Thursday, September 26, 2013

Through the eyes of God


Trough the Eyes of God
September 26, 2013
By: Gina Yoryet Roman



Reflexions by: GYR, Mea Spirituali Res, March 31, 2013:

“Later in my twenties, I was ready for a new spiritual quest when I moved to Sacramento. As a result, I started going to English mass which I really enjoyed but had a hard time learning the missal but I eventually narrowed down most of it. I never confessed this to anyone but during all or most of my high-intensity season trainings up in the mountains at  Howarth Park in Santa Rosa, on the Sacramento River trail, at Mckinley park, or at the stadium in Sacramento City College, Sacramento State University, or during most of my state meets and competitions, I constantly prayed silently and did a lot of self-talk. Time after time, I asked God to manifest his unconditional love to me by helping me find my (his) way. I asked him to reach out to me not based on my appearance, my intelligence, the color of my skin, my social status, or my  failures but based on the grounds of being another one of his disoriented children who wanted to serve his purpose, yet those talks went ‘unanswered.’ 

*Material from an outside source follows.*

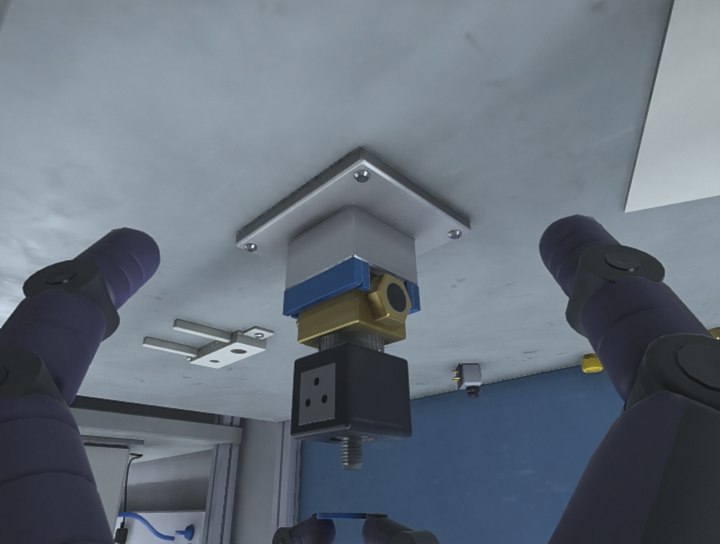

I possibly denied myself from sensing and seeing his intense, direct and clear presence.  I kept telling myself, “I have the right attire worthy of a competitive and professional athlete and I’ve done quite well at keeping at a physically fitness level...yet, I long for mental fitness which is as equally important to compete for your glory. If my head is not fully in you, I will always lose. 

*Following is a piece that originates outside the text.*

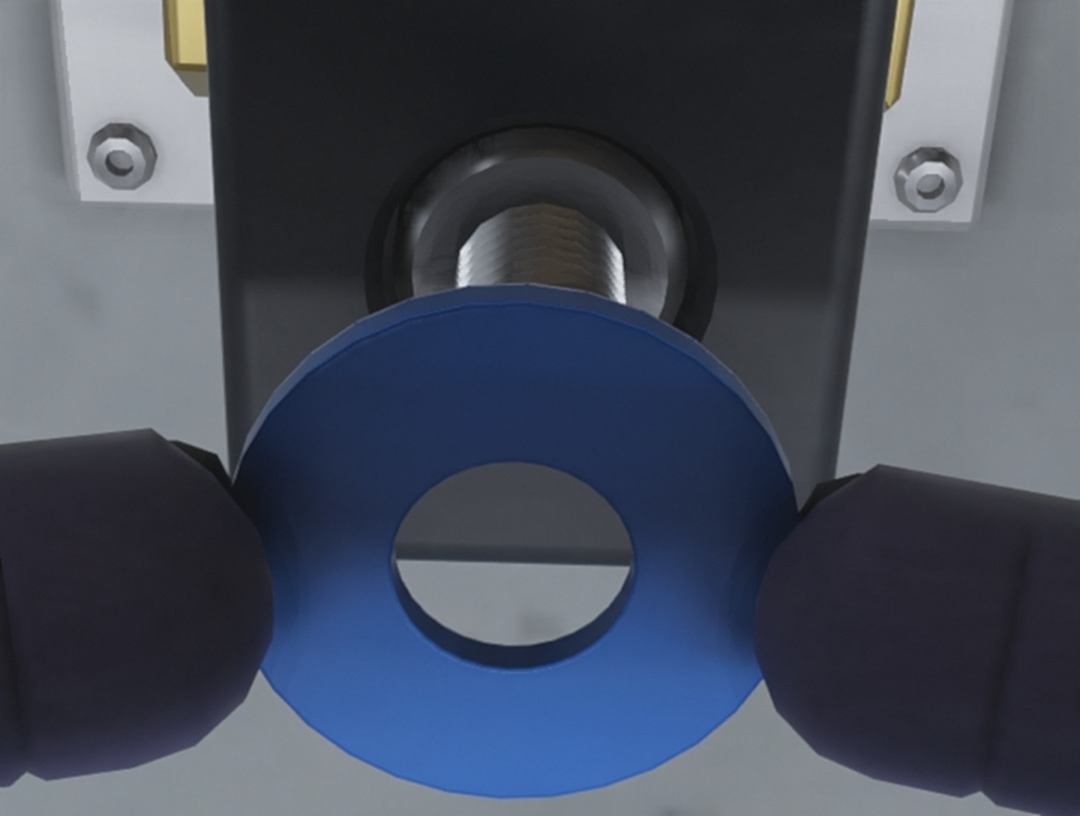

All through my life my intuitive self has challenged my faith (and all the other aspects that entail (The Circle of Life), and raised many questions, such as: Why is this happening? Where is God when it hurts? Why doesn’t he doesn’t do something? Why doesn’t he reach out to me when I need him the most? Where is the protection he promised? Why doesn’t he answer prayers and grant me all my requests whenever and however I want them? How can I fathom your presence? How can I unravel your existence? Are you manifested through certain humans, through someone’s voice, through the immaculateness of a child, through a mother's tenderness, through words and music, through the act of love and forgiveness, through an object?”

Reflexions by: GYR continued, September 26, 2013
“I am unaware of, or on denial to fully engage and accept my nature, the only spiritual, emotional and physical sustenance in the midst of any ‘impossible’ obstacle. Help me surrender to your will but more than anything, help me hear and regard life through your eyes. Help me   purify my mind, body and soul all through this quest . Show me how to reach out to you through ups and downs and if/when my heart gets wounded and if I hurt others,  open my soul and give me the right tools to avoid letting my actions speak louder than my words. 

Thank you for letting me witness you earlier today during El Apostolado de la Virgen, and for endowing me with the most valuable gift any human being on this planet could ever ask for...."

Spiritual and mental peace. 
Priceless!!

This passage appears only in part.